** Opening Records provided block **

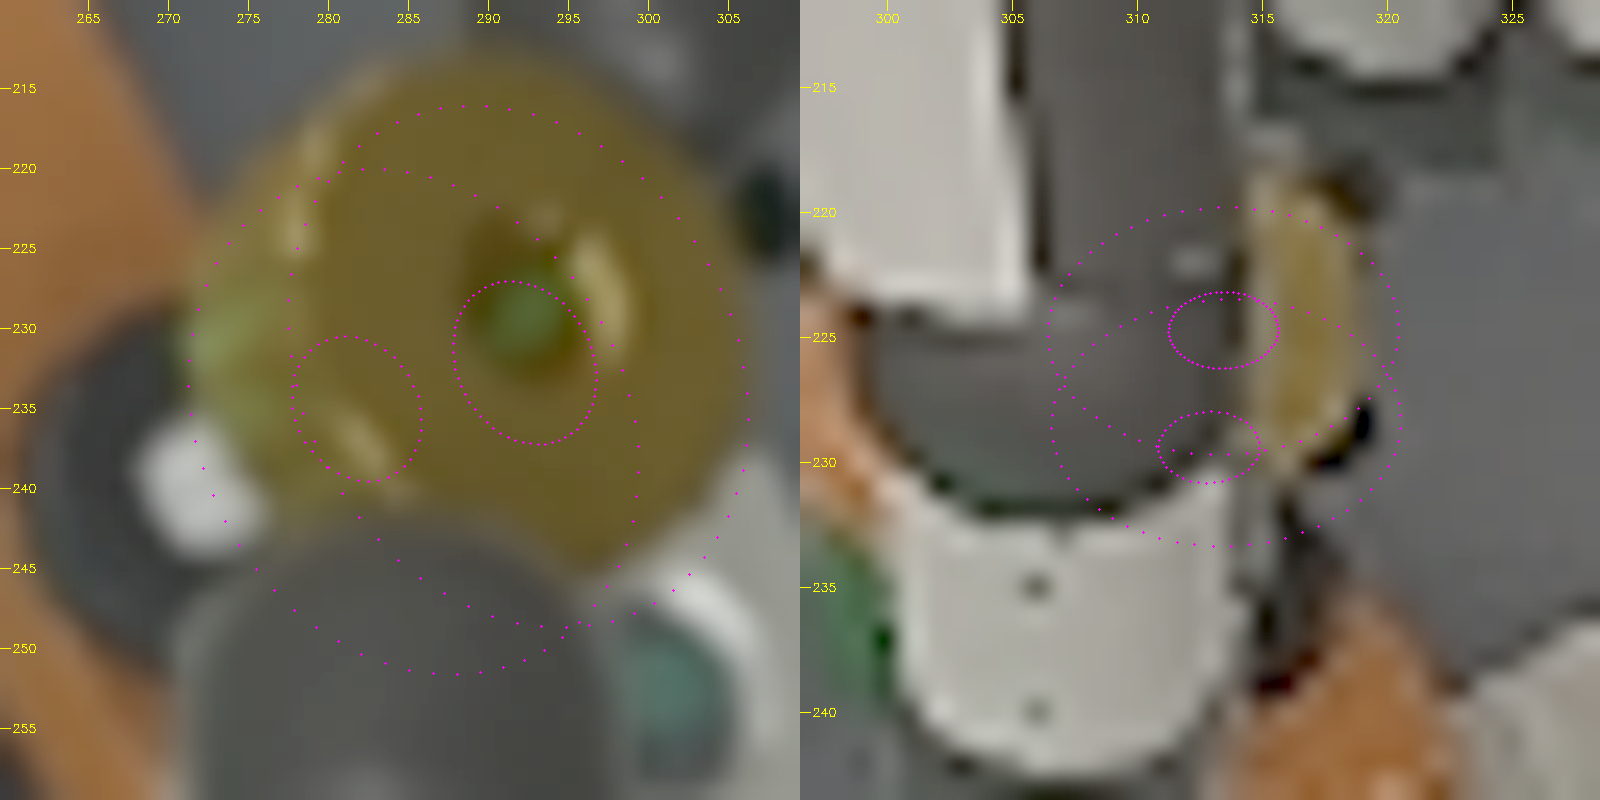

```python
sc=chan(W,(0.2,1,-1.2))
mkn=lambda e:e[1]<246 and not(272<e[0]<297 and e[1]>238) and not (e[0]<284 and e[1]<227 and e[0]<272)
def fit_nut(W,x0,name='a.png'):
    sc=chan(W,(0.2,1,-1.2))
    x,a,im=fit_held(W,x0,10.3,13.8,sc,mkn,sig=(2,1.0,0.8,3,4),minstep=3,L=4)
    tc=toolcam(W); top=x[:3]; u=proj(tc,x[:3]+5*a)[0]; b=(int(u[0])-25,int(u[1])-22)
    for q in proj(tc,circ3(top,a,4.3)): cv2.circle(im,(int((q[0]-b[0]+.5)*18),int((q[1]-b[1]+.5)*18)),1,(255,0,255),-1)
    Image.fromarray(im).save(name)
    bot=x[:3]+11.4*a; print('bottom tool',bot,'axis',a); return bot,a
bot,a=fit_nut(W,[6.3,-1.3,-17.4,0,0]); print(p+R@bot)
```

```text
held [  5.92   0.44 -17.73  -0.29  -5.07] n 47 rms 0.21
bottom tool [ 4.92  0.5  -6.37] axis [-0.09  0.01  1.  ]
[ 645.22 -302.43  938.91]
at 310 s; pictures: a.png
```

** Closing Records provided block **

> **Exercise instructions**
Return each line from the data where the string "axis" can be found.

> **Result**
    bot=x[:3]+11.4*a; print('bottom tool',bot,'axis',a); return bot,a
bottom tool [ 4.92  0.5  -6.37] axis [-0.09  0.01  1.  ]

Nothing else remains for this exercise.